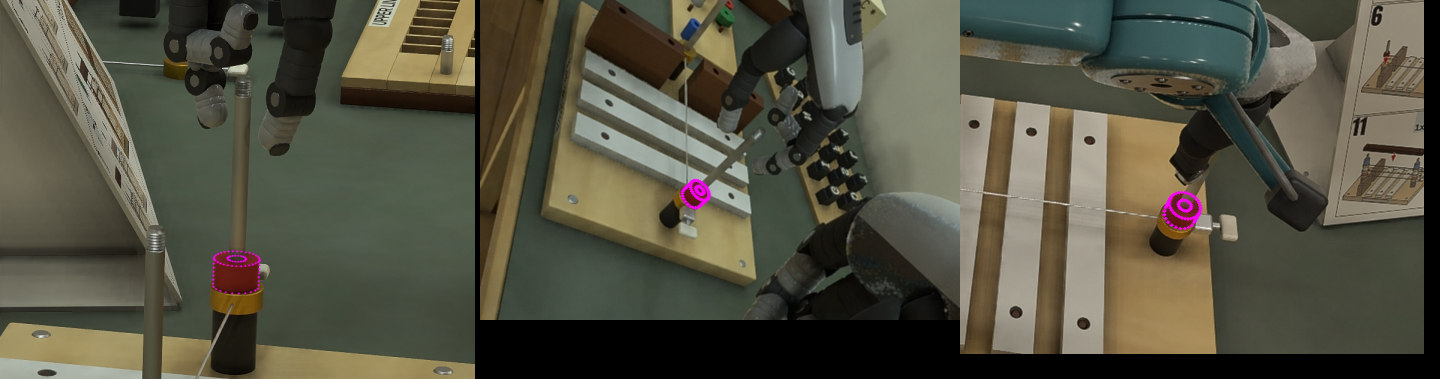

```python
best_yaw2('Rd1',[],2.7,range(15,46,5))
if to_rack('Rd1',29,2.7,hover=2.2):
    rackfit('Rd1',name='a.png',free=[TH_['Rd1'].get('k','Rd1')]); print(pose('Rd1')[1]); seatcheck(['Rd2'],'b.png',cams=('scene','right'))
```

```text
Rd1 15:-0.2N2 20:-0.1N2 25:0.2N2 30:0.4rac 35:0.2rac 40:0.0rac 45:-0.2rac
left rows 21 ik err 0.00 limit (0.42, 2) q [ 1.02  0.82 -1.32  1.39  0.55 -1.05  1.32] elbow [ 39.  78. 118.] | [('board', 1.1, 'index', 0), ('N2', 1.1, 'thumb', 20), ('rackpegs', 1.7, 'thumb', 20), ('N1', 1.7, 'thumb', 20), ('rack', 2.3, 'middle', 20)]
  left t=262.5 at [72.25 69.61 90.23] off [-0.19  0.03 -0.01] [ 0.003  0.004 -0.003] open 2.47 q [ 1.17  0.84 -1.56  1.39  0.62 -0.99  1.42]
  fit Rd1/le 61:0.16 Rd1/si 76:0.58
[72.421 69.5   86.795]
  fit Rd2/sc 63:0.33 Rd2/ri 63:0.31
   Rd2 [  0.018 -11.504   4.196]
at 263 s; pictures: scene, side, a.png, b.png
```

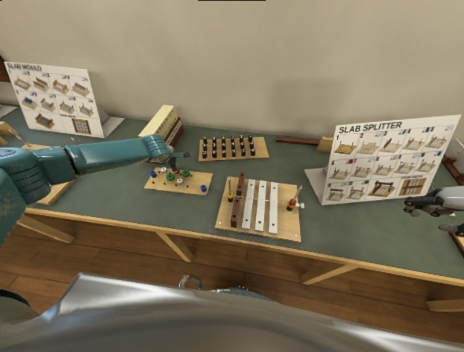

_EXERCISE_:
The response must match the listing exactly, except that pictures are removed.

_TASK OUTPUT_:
```python
best_yaw2('Rd1',[],2.7,range(15,46,5))
if to_rack('Rd1',29,2.7,hover=2.2):
    rackfit('Rd1',name='a.png',free=[TH_['Rd1'].get('k','Rd1')]); print(pose('Rd1')[1]); seatcheck(['Rd2'],'b.png',cams=('scene','right'))
```

```text
Rd1 15:-0.2N2 20:-0.1N2 25:0.2N2 30:0.4rac 35:0.2rac 40:0.0rac 45:-0.2rac
left rows 21 ik err 0.00 limit (0.42, 2) q [ 1.02  0.82 -1.32  1.39  0.55 -1.05  1.32] elbow [ 39.  78. 118.] | [('board', 1.1, 'index', 0), ('N2', 1.1, 'thumb', 20), ('rackpegs', 1.7, 'thumb', 20), ('N1', 1.7, 'thumb', 20), ('rack', 2.3, 'middle', 20)]
  left t=262.5 at [72.25 69.61 90.23] off [-0.19  0.03 -0.01] [ 0.003  0.004 -0.003] open 2.47 q [ 1.17  0.84 -1.56  1.39  0.62 -0.99  1.42]
  fit Rd1/le 61:0.16 Rd1/si 76:0.58
[72.421 69.5   86.795]
  fit Rd2/sc 63:0.33 Rd2/ri 63:0.31
   Rd2 [  0.018 -11.504   4.196]
at 263 s; pictures: scene, side, a.png, b.png
```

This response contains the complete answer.